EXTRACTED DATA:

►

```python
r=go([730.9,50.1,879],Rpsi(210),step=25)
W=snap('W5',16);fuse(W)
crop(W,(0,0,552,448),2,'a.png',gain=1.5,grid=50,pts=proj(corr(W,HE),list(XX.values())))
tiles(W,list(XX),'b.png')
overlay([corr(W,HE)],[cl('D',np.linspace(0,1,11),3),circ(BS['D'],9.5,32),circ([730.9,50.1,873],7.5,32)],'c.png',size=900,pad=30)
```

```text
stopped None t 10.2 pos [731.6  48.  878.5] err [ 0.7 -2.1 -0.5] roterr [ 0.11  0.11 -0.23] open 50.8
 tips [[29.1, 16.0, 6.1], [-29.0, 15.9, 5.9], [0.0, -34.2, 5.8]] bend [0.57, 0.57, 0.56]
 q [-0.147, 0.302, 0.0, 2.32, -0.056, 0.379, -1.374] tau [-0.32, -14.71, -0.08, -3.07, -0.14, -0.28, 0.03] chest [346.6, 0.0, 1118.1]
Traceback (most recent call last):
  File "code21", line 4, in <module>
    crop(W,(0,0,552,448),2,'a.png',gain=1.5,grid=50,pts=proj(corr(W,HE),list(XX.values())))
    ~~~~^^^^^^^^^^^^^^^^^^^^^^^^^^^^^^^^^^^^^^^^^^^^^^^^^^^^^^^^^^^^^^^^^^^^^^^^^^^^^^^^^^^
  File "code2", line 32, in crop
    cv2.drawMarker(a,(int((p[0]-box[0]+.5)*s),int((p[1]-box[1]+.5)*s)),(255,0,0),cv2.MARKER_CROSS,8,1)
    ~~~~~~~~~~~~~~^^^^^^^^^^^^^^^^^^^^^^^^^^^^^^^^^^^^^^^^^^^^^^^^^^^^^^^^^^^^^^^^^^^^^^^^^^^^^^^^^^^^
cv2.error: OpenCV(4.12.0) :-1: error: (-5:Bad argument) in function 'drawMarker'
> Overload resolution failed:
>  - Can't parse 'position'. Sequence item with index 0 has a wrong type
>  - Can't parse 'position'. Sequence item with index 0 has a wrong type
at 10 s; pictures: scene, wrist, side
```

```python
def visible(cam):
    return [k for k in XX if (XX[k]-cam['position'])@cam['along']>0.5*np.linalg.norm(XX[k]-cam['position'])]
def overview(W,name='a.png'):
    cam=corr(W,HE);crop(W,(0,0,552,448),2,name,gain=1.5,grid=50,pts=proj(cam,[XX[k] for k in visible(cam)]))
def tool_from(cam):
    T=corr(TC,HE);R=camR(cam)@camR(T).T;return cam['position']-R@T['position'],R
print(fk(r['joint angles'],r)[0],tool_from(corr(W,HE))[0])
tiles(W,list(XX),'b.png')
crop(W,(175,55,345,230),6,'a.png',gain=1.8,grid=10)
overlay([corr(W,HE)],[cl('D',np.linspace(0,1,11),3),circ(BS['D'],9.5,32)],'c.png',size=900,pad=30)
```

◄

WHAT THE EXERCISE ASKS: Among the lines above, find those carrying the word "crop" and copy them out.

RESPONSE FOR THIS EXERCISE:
crop(W,(0,0,552,448),2,'a.png',gain=1.5,grid=50,pts=proj(corr(W,HE),list(XX.values())))
    crop(W,(0,0,552,448),2,'a.png',gain=1.5,grid=50,pts=proj(corr(W,HE),list(XX.values())))
  File "code2", line 32, in crop
    cam=corr(W,HE);crop(W,(0,0,552,448),2,name,gain=1.5,grid=50,pts=proj(cam,[XX[k] for k in visible(cam)]))
crop(W,(175,55,345,230),6,'a.png',gain=1.8,grid=10)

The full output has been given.